I really like the 'banner' display format on those (it could be even wider, the full width of the keyboard). Using a standard format screen doesn't seem to offer much over a laptop with some kind of locked-down writing app.

Does anyone sell that format lcd (or e-ink) display - ie about 10" x 1.5-2.0" (250x50mm). Could they be made to order, and how would you go about it (and what min. quantities to expect, etc)?


> Ben Kraznow found a way to implement a faster partial refresh which let you refresh the screen in about 0.3 seconds, which is more than enough for a text editing device.

Meanwhile, on the r/thinkpad subreddit they're complaining about ~15ms delays on keyboards(×): https://www.reddit.com/r/thinkpad/comments/9j70v6/thinkpad_k...

Granted, keyboard delay is to screen delay what an apple is to an orange but I still don't think I could live with a 0.3s screen delay while typing.

×) I know it's not exactly a delay but since typing any faster will cause typos I'd say, effectively it is.


I am trying to build something similar. I have a raspberry pi zero W, a 7.5 inch e-ink screen and some power electronics from adafruit. Have to find a good keyboard and figure out how to build a case.

I am looking to build something more portable and something with a cleaner design (no open wires/cables etc).
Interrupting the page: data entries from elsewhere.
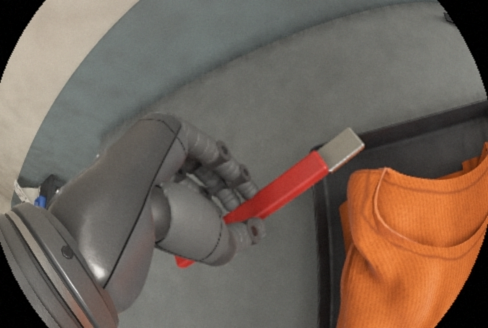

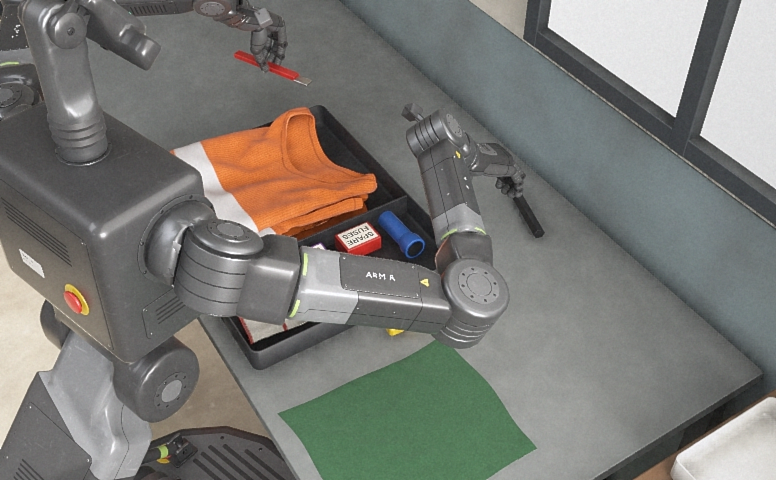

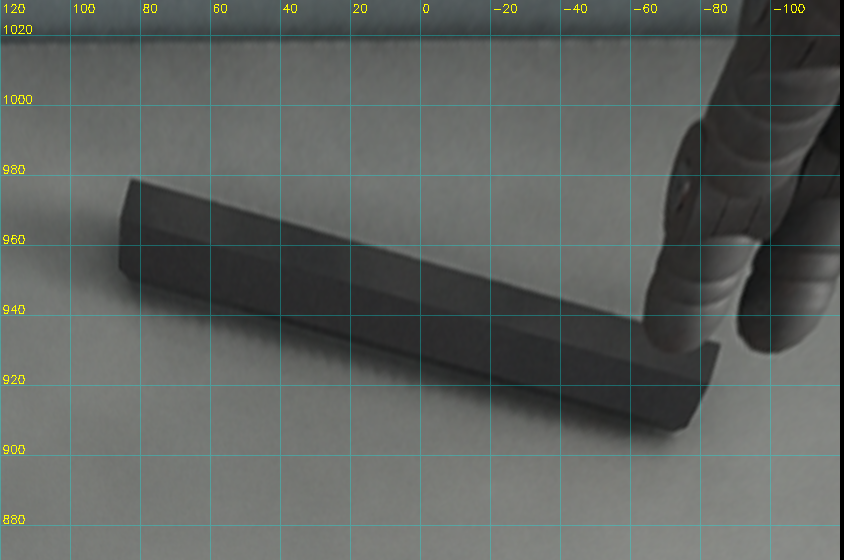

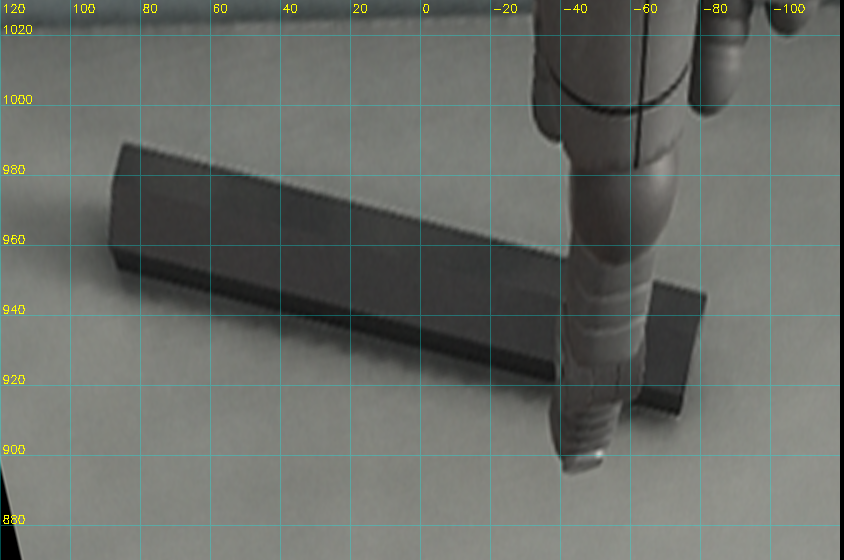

An important design problem is how to match a 7.5 inch screen with a much larger keyboard. There is the design here, with a screen stuck in the middle of a large board - not very pretty looking. There is the https://getfreewrite.com/ way, which is aesthetically more elegant, but the angle and location of the screen seems worse from an ergonomic perspective.

Does anybody have a better idea?


I want this loaded with a bunch of text adventure games.


That wrist position looks deeply un-ergonomic. Hate to think what it'll do long term writing like that.


Freewrite creator here, nice project!


Or you can just pick up a second hand AlphaSmart Neo like I did. Weeks of battery life as well.